El sentimiento visceral de saber que tenemos razón, que entendemos lo que se nos ofrece como ambiguo e indeterminado es mucho más convincente que el pensamiento racional de que tenemos límites a nuestras posibilidades de razonamiento.
Tenemos señales que nos explican cómo sabemos que sabemos, incluso si esa sensación no se corresponde con los hechos comprobados
Las neurociencias han demostrado que no solo tenemos “conocimiento” (cognición) sino "sentimientos cognitivos" (emociones). Estos fenómenos mentales no suelen clasificarse subjetivamente como emociones, son un tipo de sentimiento que asociamos con el pensamiento. Son la “sensación de saber”, la certeza percibida como sensación visceral, orgánica. Esta incluye estados mentales tan diversos como el sentido de conocimiento, de causalidad, de agencia y de intención. Se trata de señales que nos explican cómo sabemos que sabemos, incluso si esa sensación no se corresponde con los hechos comprobados.

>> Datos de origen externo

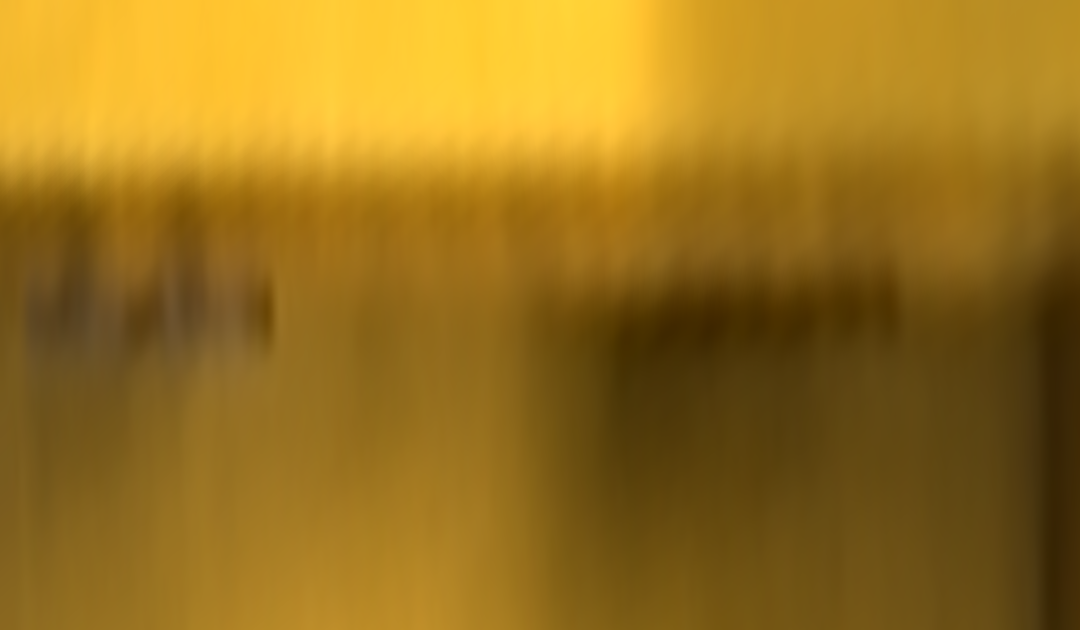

Estas sensaciones mentales involuntarias, sentimientos espontáneos sobre nuestros pensamientos se experimentan como cogniciones (aunque son emociones). Creemos que son el resultado de un proceso evaluativo consciente y que constituyen conclusiones racionales, pero no son más deliberados que los sentimientos de amor o ira. Son sentimientos de conocimiento, califican la calidad de nuestros pensamientos en un espectro de sensaciones que van desde una vaga corazonada hasta la convicción absoluta y una profunda sensación de “¡eureka!” o "¡aha!".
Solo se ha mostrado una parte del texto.